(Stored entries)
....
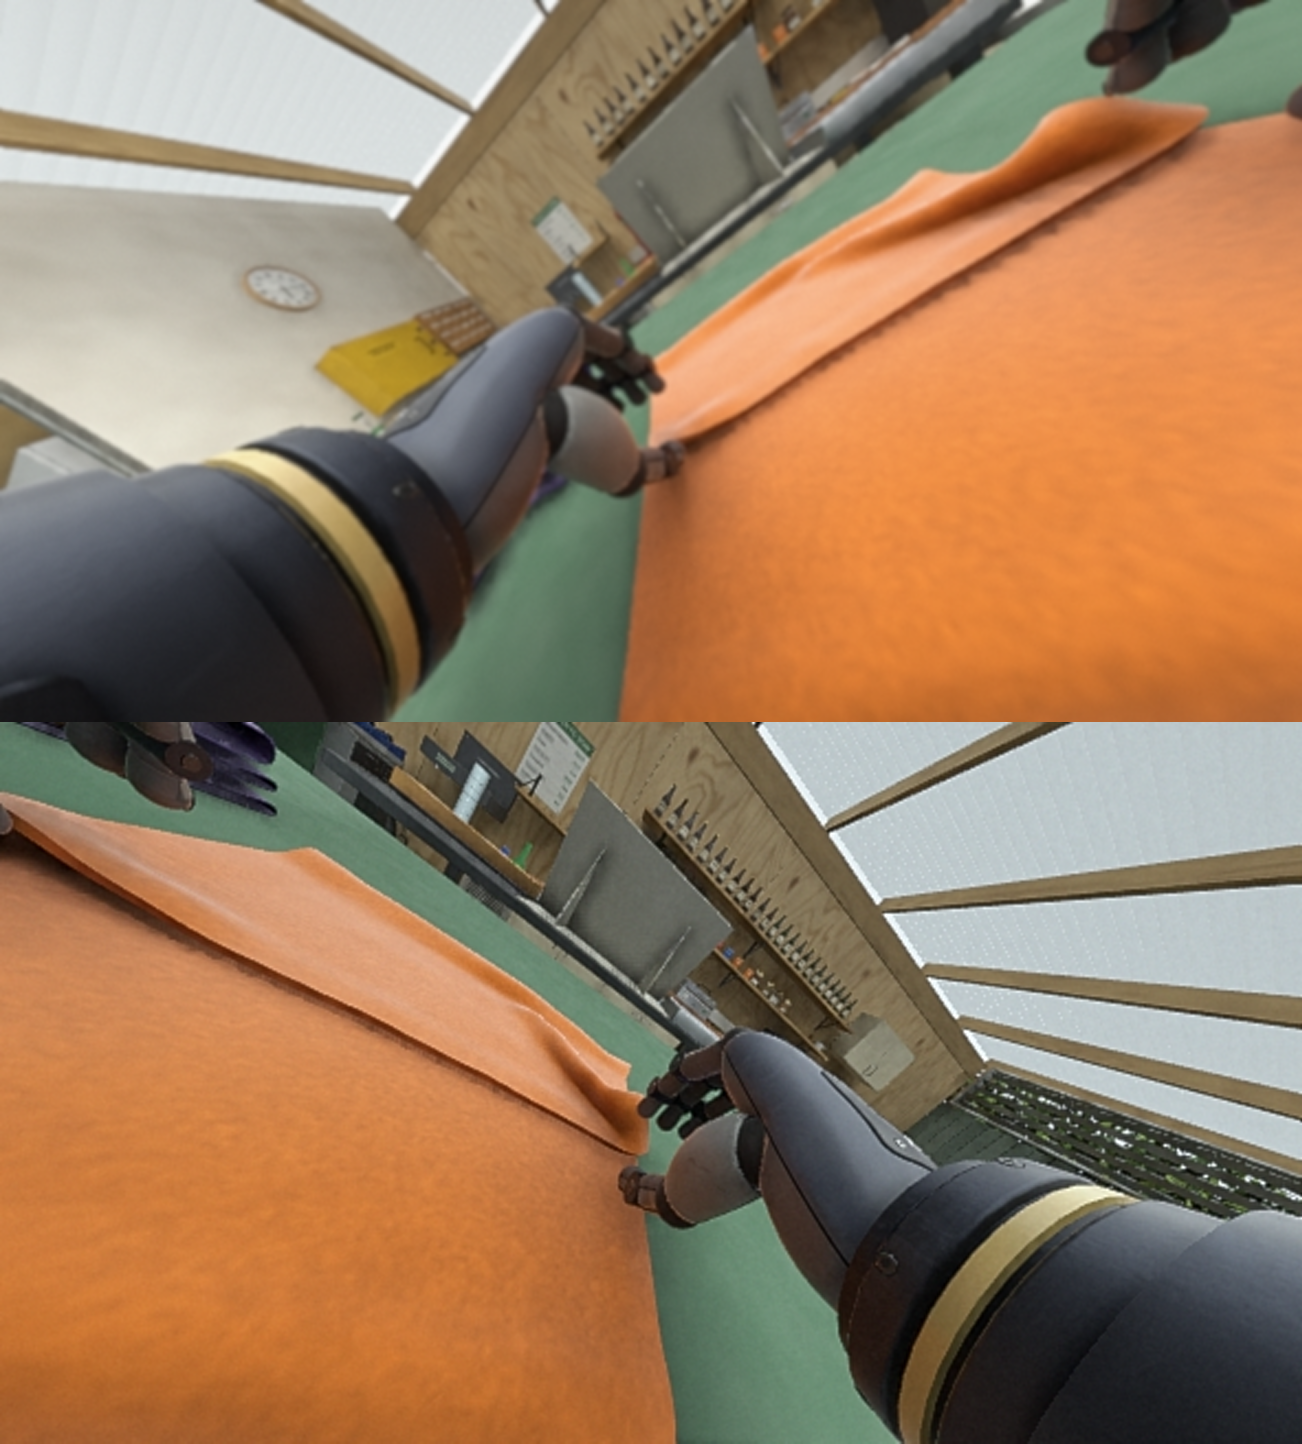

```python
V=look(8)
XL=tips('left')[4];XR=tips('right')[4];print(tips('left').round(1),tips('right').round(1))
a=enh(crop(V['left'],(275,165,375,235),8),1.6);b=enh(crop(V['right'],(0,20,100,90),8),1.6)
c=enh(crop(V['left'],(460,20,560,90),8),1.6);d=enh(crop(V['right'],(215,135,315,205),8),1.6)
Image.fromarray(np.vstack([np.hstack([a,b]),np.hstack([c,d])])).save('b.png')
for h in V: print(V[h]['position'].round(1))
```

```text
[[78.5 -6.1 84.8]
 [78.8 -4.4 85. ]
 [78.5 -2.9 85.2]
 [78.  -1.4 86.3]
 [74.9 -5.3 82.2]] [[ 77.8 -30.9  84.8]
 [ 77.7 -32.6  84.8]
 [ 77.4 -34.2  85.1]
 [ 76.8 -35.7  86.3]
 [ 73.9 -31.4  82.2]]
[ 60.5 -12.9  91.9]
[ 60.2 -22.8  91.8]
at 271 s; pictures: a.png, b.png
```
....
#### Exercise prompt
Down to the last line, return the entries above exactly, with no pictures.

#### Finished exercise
```python
V=look(8)
XL=tips('left')[4];XR=tips('right')[4];print(tips('left').round(1),tips('right').round(1))
a=enh(crop(V['left'],(275,165,375,235),8),1.6);b=enh(crop(V['right'],(0,20,100,90),8),1.6)
c=enh(crop(V['left'],(460,20,560,90),8),1.6);d=enh(crop(V['right'],(215,135,315,205),8),1.6)
Image.fromarray(np.vstack([np.hstack([a,b]),np.hstack([c,d])])).save('b.png')
for h in V: print(V[h]['position'].round(1))
```

```text
[[78.5 -6.1 84.8]
 [78.8 -4.4 85. ]
 [78.5 -2.9 85.2]
 [78.  -1.4 86.3]
 [74.9 -5.3 82.2]] [[ 77.8 -30.9  84.8]
 [ 77.7 -32.6  84.8]
 [ 77.4 -34.2  85.1]
 [ 76.8 -35.7  86.3]
 [ 73.9 -31.4  82.2]]
[ 60.5 -12.9  91.9]
[ 60.2 -22.8  91.8]
at 271 s; pictures: a.png, b.png
```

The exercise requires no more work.